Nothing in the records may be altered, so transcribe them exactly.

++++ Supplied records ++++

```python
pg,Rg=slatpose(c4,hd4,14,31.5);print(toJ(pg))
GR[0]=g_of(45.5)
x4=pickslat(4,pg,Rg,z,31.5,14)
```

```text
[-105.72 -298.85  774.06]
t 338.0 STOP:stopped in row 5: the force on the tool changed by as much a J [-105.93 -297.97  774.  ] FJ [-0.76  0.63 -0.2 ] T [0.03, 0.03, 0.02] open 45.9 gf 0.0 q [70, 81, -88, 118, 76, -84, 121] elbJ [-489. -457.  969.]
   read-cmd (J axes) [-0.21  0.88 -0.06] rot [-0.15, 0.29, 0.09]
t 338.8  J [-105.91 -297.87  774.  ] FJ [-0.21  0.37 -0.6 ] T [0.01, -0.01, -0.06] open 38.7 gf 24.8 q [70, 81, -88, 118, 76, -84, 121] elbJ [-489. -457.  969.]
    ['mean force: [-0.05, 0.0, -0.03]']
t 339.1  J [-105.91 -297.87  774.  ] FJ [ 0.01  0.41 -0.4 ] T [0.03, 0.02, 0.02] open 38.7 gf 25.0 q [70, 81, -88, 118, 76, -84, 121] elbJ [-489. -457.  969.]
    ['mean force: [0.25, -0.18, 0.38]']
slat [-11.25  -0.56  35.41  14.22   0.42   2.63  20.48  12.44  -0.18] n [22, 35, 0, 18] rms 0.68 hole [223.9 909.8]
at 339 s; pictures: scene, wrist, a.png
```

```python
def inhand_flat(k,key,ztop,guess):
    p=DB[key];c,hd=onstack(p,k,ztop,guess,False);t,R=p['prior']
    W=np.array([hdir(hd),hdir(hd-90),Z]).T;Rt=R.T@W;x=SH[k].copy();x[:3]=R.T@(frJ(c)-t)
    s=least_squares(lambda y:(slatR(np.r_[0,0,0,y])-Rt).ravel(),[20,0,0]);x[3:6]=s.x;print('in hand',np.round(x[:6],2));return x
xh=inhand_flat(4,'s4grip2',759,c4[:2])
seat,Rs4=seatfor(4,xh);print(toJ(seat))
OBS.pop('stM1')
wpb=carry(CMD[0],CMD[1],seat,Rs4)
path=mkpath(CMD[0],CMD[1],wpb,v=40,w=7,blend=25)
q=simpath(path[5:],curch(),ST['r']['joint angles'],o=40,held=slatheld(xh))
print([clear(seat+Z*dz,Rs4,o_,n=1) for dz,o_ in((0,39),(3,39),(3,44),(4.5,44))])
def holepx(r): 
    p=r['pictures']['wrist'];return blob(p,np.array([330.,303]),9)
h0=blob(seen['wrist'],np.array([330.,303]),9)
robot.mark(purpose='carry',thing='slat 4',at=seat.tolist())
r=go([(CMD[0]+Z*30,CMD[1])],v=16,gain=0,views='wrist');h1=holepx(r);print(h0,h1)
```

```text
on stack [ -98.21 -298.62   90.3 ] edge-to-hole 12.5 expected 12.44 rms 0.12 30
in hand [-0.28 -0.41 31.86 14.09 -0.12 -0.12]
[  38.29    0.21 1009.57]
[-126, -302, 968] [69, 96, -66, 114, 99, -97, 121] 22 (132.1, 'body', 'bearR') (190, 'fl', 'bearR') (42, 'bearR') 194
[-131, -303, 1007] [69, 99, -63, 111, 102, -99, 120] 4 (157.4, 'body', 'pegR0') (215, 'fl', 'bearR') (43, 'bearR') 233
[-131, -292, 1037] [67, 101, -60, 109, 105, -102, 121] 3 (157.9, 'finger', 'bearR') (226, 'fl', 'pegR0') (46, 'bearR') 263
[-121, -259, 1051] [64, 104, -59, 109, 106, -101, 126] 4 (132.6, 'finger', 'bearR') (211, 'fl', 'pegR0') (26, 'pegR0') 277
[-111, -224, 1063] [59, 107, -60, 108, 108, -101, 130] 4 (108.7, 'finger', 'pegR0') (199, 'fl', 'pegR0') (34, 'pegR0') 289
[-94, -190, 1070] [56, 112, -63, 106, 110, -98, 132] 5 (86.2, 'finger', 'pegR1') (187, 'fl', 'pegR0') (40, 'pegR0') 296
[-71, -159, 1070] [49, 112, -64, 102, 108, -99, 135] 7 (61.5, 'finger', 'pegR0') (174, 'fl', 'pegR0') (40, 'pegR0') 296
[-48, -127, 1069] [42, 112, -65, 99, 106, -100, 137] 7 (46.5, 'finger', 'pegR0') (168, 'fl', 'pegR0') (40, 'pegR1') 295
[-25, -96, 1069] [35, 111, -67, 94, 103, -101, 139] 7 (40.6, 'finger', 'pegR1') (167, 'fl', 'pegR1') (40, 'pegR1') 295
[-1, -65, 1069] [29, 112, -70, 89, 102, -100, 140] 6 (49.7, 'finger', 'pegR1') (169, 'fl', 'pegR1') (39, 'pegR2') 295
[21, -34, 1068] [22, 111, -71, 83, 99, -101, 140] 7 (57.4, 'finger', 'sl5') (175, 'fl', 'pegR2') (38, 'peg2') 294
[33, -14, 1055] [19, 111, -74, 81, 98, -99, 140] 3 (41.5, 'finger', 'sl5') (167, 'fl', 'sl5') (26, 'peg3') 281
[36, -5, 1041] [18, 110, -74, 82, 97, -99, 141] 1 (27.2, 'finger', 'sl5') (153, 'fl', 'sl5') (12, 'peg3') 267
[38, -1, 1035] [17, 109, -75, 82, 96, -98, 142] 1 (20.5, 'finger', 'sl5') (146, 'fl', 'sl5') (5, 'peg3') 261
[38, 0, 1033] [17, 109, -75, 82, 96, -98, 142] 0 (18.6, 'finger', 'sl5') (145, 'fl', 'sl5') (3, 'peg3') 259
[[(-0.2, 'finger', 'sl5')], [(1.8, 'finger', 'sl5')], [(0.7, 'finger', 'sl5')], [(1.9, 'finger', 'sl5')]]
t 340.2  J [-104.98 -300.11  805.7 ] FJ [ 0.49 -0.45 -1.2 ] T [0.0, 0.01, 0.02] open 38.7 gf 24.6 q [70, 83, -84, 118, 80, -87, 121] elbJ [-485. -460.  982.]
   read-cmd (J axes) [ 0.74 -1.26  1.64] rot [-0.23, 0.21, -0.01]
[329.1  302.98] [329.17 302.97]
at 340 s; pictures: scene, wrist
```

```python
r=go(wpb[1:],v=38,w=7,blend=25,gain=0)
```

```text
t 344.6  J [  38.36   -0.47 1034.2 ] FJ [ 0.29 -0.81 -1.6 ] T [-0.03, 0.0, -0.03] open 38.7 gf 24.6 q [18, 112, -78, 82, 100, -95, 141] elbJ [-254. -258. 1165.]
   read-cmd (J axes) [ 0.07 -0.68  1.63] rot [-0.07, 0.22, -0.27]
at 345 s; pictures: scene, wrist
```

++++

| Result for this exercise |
```python
pg,Rg=slatpose(c4,hd4,14,31.5);print(toJ(pg))
GR[0]=g_of(45.5)
x4=pickslat(4,pg,Rg,z,31.5,14)
```

```text
[-105.72 -298.85  774.06]
t 338.0 STOP:stopped in row 5: the force on the tool changed by as much a J [-105.93 -297.97  774.  ] FJ [-0.76  0.63 -0.2 ] T [0.03, 0.03, 0.02] open 45.9 gf 0.0 q [70, 81, -88, 118, 76, -84, 121] elbJ [-489. -457.  969.]
   read-cmd (J axes) [-0.21  0.88 -0.06] rot [-0.15, 0.29, 0.09]
t 338.8  J [-105.91 -297.87  774.  ] FJ [-0.21  0.37 -0.6 ] T [0.01, -0.01, -0.06] open 38.7 gf 24.8 q [70, 81, -88, 118, 76, -84, 121] elbJ [-489. -457.  969.]
    ['mean force: [-0.05, 0.0, -0.03]']
t 339.1  J [-105.91 -297.87  774.  ] FJ [ 0.01  0.41 -0.4 ] T [0.03, 0.02, 0.02] open 38.7 gf 25.0 q [70, 81, -88, 118, 76, -84, 121] elbJ [-489. -457.  969.]
    ['mean force: [0.25, -0.18, 0.38]']
slat [-11.25  -0.56  35.41  14.22   0.42   2.63  20.48  12.44  -0.18] n [22, 35, 0, 18] rms 0.68 hole [223.9 909.8]
at 339 s; pictures: scene, wrist, a.png
```

```python
def inhand_flat(k,key,ztop,guess):
    p=DB[key];c,hd=onstack(p,k,ztop,guess,False);t,R=p['prior']
    W=np.array([hdir(hd),hdir(hd-90),Z]).T;Rt=R.T@W;x=SH[k].copy();x[:3]=R.T@(frJ(c)-t)
    s=least_squares(lambda y:(slatR(np.r_[0,0,0,y])-Rt).ravel(),[20,0,0]);x[3:6]=s.x;print('in hand',np.round(x[:6],2));return x
xh=inhand_flat(4,'s4grip2',759,c4[:2])
seat,Rs4=seatfor(4,xh);print(toJ(seat))
OBS.pop('stM1')
wpb=carry(CMD[0],CMD[1],seat,Rs4)
path=mkpath(CMD[0],CMD[1],wpb,v=40,w=7,blend=25)
q=simpath(path[5:],curch(),ST['r']['joint angles'],o=40,held=slatheld(xh))
print([clear(seat+Z*dz,Rs4,o_,n=1) for dz,o_ in((0,39),(3,39),(3,44),(4.5,44))])
def holepx(r): 
    p=r['pictures']['wrist'];return blob(p,np.array([330.,303]),9)
h0=blob(seen['wrist'],np.array([330.,303]),9)
robot.mark(purpose='carry',thing='slat 4',at=seat.tolist())
r=go([(CMD[0]+Z*30,CMD[1])],v=16,gain=0,views='wrist');h1=holepx(r);print(h0,h1)
```

```text
on stack [ -98.21 -298.62   90.3 ] edge-to-hole 12.5 expected 12.44 rms 0.12 30
in hand [-0.28 -0.41 31.86 14.09 -0.12 -0.12]
[  38.29    0.21 1009.57]
[-126, -302, 968] [69, 96, -66, 114, 99, -97, 121] 22 (132.1, 'body', 'bearR') (190, 'fl', 'bearR') (42, 'bearR') 194
[-131, -303, 1007] [69, 99, -63, 111, 102, -99, 120] 4 (157.4, 'body', 'pegR0') (215, 'fl', 'bearR') (43, 'bearR') 233
[-131, -292, 1037] [67, 101, -60, 109, 105, -102, 121] 3 (157.9, 'finger', 'bearR') (226, 'fl', 'pegR0') (46, 'bearR') 263
[-121, -259, 1051] [64, 104, -59, 109, 106, -101, 126] 4 (132.6, 'finger', 'bearR') (211, 'fl', 'pegR0') (26, 'pegR0') 277
[-111, -224, 1063] [59, 107, -60, 108, 108, -101, 130] 4 (108.7, 'finger', 'pegR0') (199, 'fl', 'pegR0') (34, 'pegR0') 289
[-94, -190, 1070] [56, 112, -63, 106, 110, -98, 132] 5 (86.2, 'finger', 'pegR1') (187, 'fl', 'pegR0') (40, 'pegR0') 296
[-71, -159, 1070] [49, 112, -64, 102, 108, -99, 135] 7 (61.5, 'finger', 'pegR0') (174, 'fl', 'pegR0') (40, 'pegR0') 296
[-48, -127, 1069] [42, 112, -65, 99, 106, -100, 137] 7 (46.5, 'finger', 'pegR0') (168, 'fl', 'pegR0') (40, 'pegR1') 295
[-25, -96, 1069] [35, 111, -67, 94, 103, -101, 139] 7 (40.6, 'finger', 'pegR1') (167, 'fl', 'pegR1') (40, 'pegR1') 295
[-1, -65, 1069] [29, 112, -70, 89, 102, -100, 140] 6 (49.7, 'finger', 'pegR1') (169, 'fl', 'pegR1') (39, 'pegR2') 295
[21, -34, 1068] [22, 111, -71, 83, 99, -101, 140] 7 (57.4, 'finger', 'sl5') (175, 'fl', 'pegR2') (38, 'peg2') 294
[33, -14, 1055] [19, 111, -74, 81, 98, -99, 140] 3 (41.5, 'finger', 'sl5') (167, 'fl', 'sl5') (26, 'peg3') 281
[36, -5, 1041] [18, 110, -74, 82, 97, -99, 141] 1 (27.2, 'finger', 'sl5') (153, 'fl', 'sl5') (12, 'peg3') 267
[38, -1, 1035] [17, 109, -75, 82, 96, -98, 142] 1 (20.5, 'finger', 'sl5') (146, 'fl', 'sl5') (5, 'peg3') 261
[38, 0, 1033] [17, 109, -75, 82, 96, -98, 142] 0 (18.6, 'finger', 'sl5') (145, 'fl', 'sl5') (3, 'peg3') 259
[[(-0.2, 'finger', 'sl5')], [(1.8, 'finger', 'sl5')], [(0.7, 'finger', 'sl5')], [(1.9, 'finger', 'sl5')]]
t 340.2  J [-104.98 -300.11  805.7 ] FJ [ 0.49 -0.45 -1.2 ] T [0.0, 0.01, 0.02] open 38.7 gf 24.6 q [70, 83, -84, 118, 80, -87, 121] elbJ [-485. -460.  982.]
   read-cmd (J axes) [ 0.74 -1.26  1.64] rot [-0.23, 0.21, -0.01]
[329.1  302.98] [329.17 302.97]
at 340 s; pictures: scene, wrist
```

```python
r=go(wpb[1:],v=38,w=7,blend=25,gain=0)
```

```text
t 344.6  J [  38.36   -0.47 1034.2 ] FJ [ 0.29 -0.81 -1.6 ] T [-0.03, 0.0, -0.03] open 38.7 gf 24.6 q [18, 112, -78, 82, 100, -95, 141] elbJ [-254. -258. 1165.]
   read-cmd (J axes) [ 0.07 -0.68  1.63] rot [-0.07, 0.22, -0.27]
at 345 s; pictures: scene, wrist
```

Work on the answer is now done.